L’ouvrage fut écrit en deux semaines, l’affaire rondement menée, et créé le 12 mai 1832 avec un grand succès à Milan au Teatro della Canobbiana. Avec une distribution réunissant quelques-uns des plus grands artistes disponibles alors. Le succès fut complet et l’ouvrage conquit rapidement l’Europe entière, n’atteignant cependant Paris qu’en 1939 où il bénéficia d’un quatuor dit de légendes du chant. Plus tard, ce fut l’un des rares ouvrages de Donizetti, avec Don Pasquale, Lucia di Lammermoor, et dans une moindre mesure, La Favorite, à ne pas sombrer dans l’oubli. Au XXè siècle, le succès de cet opéra ne se démentira pas et il n’est pas difficile de comprendre le pourquoi.
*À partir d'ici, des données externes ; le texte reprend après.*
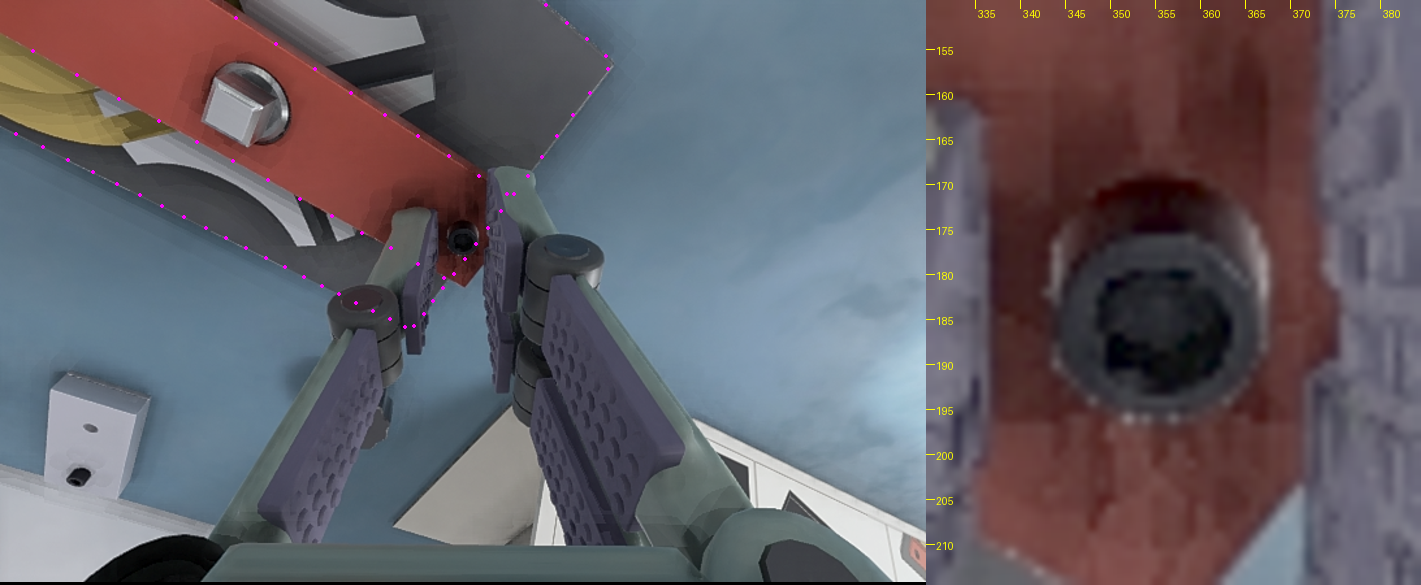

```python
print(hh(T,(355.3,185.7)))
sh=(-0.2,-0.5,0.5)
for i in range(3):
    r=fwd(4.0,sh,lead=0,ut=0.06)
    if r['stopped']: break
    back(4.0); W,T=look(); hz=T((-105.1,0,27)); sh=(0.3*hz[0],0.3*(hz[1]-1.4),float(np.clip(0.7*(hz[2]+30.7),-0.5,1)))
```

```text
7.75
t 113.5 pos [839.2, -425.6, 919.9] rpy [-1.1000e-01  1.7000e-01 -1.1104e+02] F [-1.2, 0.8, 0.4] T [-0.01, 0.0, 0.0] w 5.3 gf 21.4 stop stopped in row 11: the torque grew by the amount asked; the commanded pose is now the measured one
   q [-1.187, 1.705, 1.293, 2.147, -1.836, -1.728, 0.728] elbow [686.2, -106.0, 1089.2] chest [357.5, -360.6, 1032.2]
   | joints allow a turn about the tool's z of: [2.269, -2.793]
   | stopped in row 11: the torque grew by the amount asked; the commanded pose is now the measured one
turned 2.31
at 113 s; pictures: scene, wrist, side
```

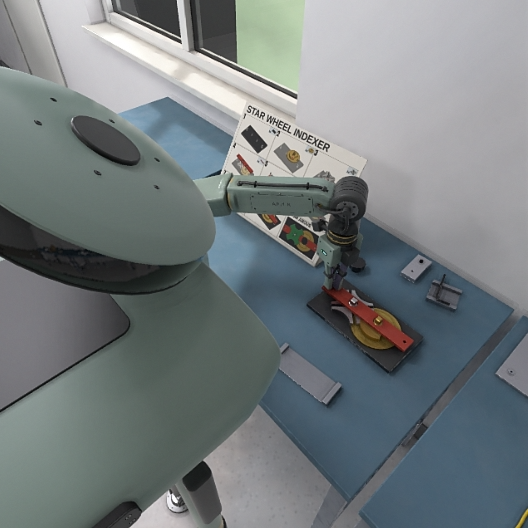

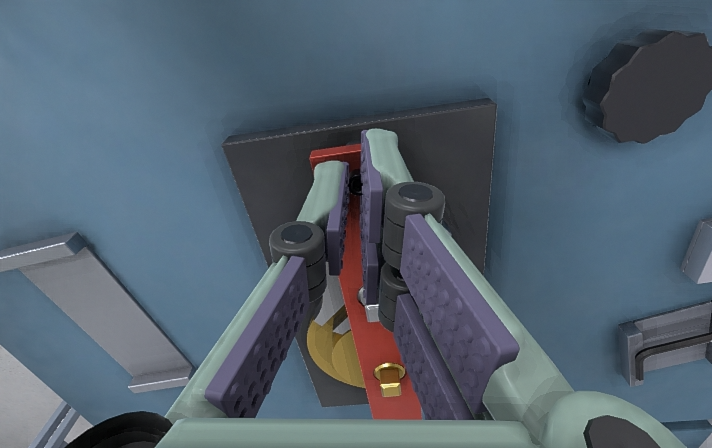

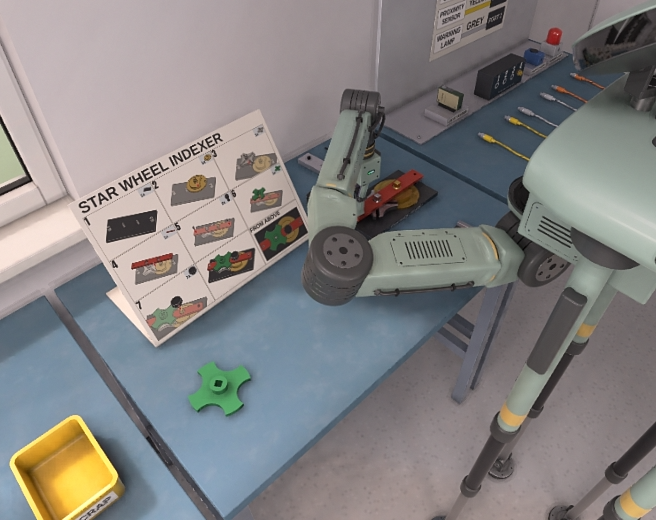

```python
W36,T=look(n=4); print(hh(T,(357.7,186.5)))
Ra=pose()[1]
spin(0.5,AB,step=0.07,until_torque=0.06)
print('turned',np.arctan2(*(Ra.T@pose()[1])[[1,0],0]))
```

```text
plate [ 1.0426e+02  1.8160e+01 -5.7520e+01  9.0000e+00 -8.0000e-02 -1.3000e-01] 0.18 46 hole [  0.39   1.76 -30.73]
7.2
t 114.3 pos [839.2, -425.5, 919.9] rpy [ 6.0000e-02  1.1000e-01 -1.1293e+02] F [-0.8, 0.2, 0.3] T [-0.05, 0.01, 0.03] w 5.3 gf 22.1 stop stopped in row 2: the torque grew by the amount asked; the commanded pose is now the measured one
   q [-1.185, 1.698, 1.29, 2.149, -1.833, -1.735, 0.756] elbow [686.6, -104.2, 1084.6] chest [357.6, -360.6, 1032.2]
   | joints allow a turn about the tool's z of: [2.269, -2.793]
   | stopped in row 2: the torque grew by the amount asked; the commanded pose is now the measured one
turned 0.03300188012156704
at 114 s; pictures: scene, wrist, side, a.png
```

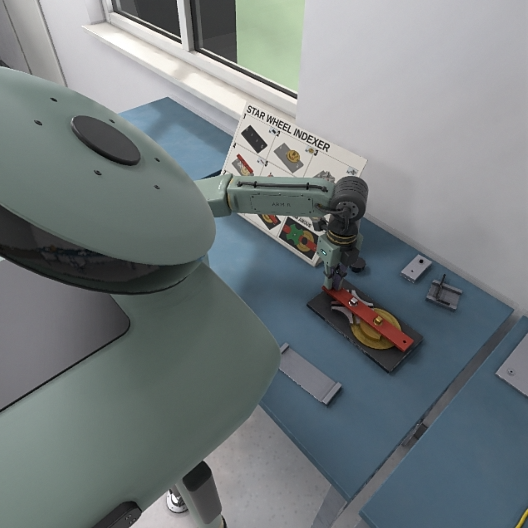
S’il offre, avec Belcore et Dulcamara, deux personnages à la caractérisation brillante, les deux rôles d’amoureux sont pensés et décrits de façon tout à fait exquise : la coquette et un brin espiègle Adina, au fil de ses duos et jusqu’au vibrant Prendi, se fait toujours plus tendre et, sans jamais renoncer à la légèreté qui la caractérise, doit mettre progressivement le poids du sentiment dans son chant. Plus encore, Nemorino permet à un ténor, une composition absolument originale, et si elle est réussie de s’assurer un véritable triomphe. Ce n’est pas un jeune premier conquérant, ni un valeureux guerrier, ni un amoureux donnant dans le tragique, c’est un jeune homme simple, pas un benêt, doux, sensible et délicat, qui sait être tour à tour drôle et touchant, ou les deux à la fois, qui nous émeut sur le champ, et qui, évoquant la larme furtive sur la joue d’Adina, doit savoir en mettre une dans sa voix. Rappelons que cette fameuse furtiva lagrima fit les beaux jours d’un certain Caruso mais aussi fut l’un des premiers triomphes du phonographe naissant.
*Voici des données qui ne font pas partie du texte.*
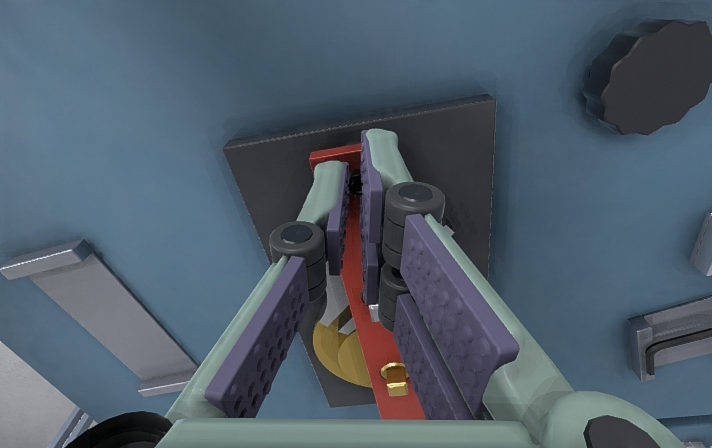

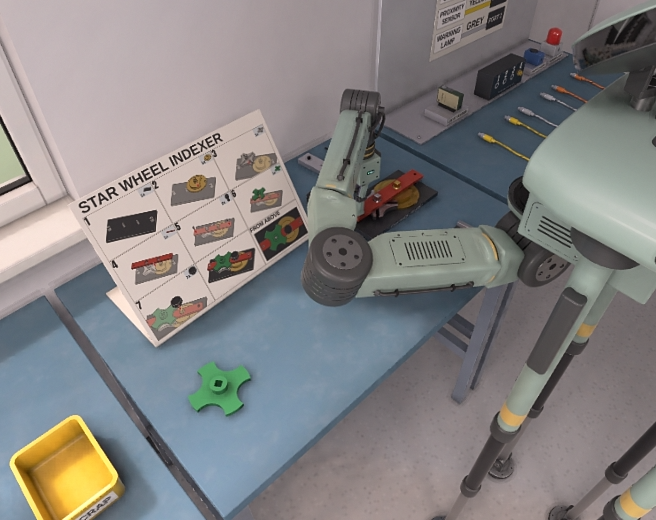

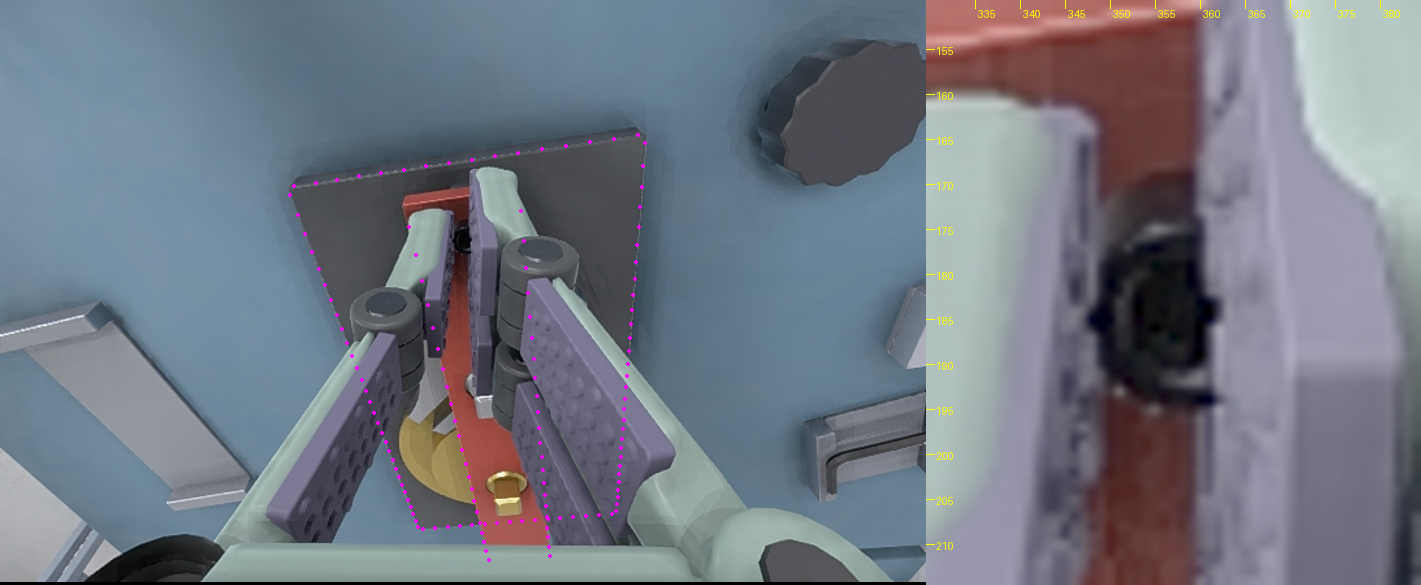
Quelques mots sur le synopsis
Acte I
Le jeune et timide Nemorino est amoureux de la belle et relativement riche fermière, plutôt capricieuse, Adina, ici la soprano Lucy Crowe. Celle-ci est occupée – comme par hasard – à lire la légende de Tristan et Yseult et s’amuse beaucoup de cette histoire de philtre…
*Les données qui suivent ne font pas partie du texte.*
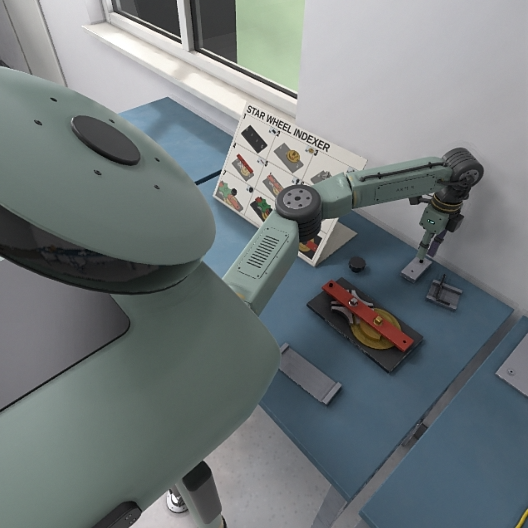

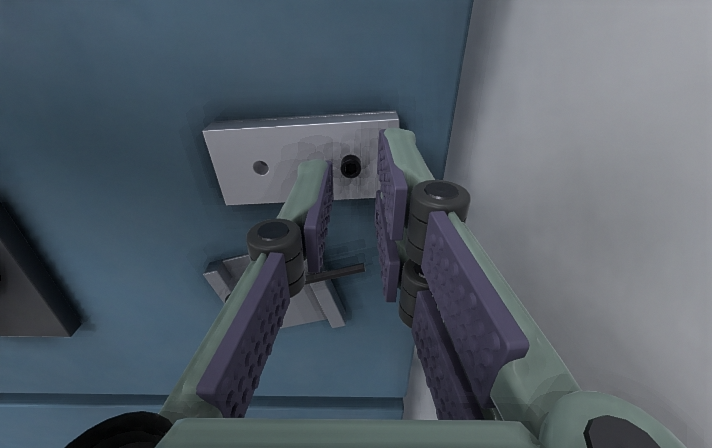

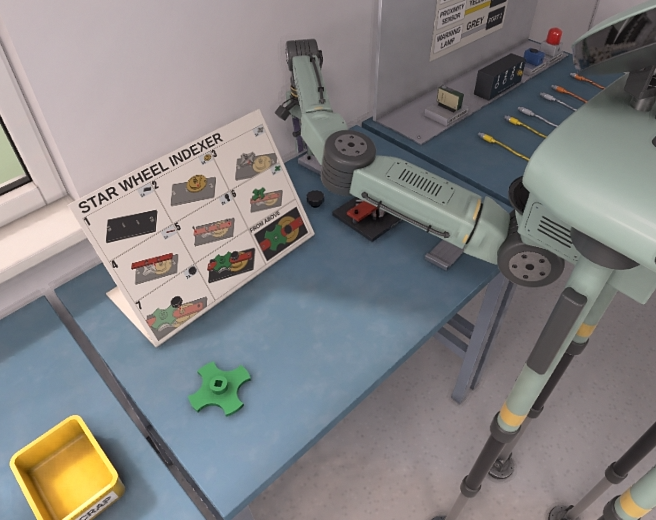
Le sergent Belcore, ici le baryton Levente Molnar, très sûr de sa personne, courtise la jeune fille, de façon peu légère, et, ne doutant pas un seul instant de son pouvoir de séduction, évoque même le mariage. Adina décide de se jouer un peu de lui pendant que Nemorino enrage…Celui-ci lui déclare d’ailleurs sa flamme, mais Adina répond avec sincérité qu’elle est trop inconstante et qu’il ferait mieux de se garder d’elle.
C’est alors que survient le docteur Dulcamara, la “grande“ basse Bryan Terfel. Aux villageois, il vante les bienfaits, les pouvoirs magiques de son célèbre élixir de jeunesse. Se souvenant alors de l’histoire de Tristan, Nemorino lui demande conseil et Dulcamara lui présente un élixir d’amour. Nemorino fait l’acquisition d’une bouteille pendant que le charlatan sourit de son innocence. Il confesse en aparté qu’il ne s’agit que d’un vin de Bordeaux – dixit le livret !
Dès les premières gorgées, Nemorino se sent beaucoup mieux et feint d’ignorer Adina, fort surprise de ce changement d’attitude à son égard. Pour se venger, elle décide alors de hâter son mariage avec Belcore. Un ordre vient d’ailleurs d’arriver pour lui et il se doit de quitter les lieux dès le lendemain. Ses devoirs de sergent l’appellent. Le mariage, un peu précipité, devra avoir lieu dans la journée. N’y tenant plus, Nemorino presse Adina d’attendre au moins jusqu’au lendemain, mais elle refuse cette supplique.
Acte II
Le village tout entier fête les nouveaux époux. Seul Nemorino ne participe pas aux réjouissances et, bizarrement, Adina est furieuse de son absence.
Désespéré, notre amoureux éperdu veut acheter une autre bouteille mais il n’a pas d’argent…Entre-temps, prise à son propre piège, Adina décide elle-même de repousser son mariage jusqu’au soir. Cherchant à se procurer quelques écus, Nemorino suit le conseil de Belcore et s’engage illico dans l’armée, touche quelques écus et ainsi court immédiatement voir Dulcamara.
C’est alors qu’une nouvelle étonnante circule dans le village : le riche oncle de Nemorino est mort et le voici donc maintenant millionnaire. Immanquablement !! toutes les jeunes filles du village le regardent avec tendresse et lui, ignorant la nouvelle, est persuadé que tout cela est dû à l’élixir miraculeux.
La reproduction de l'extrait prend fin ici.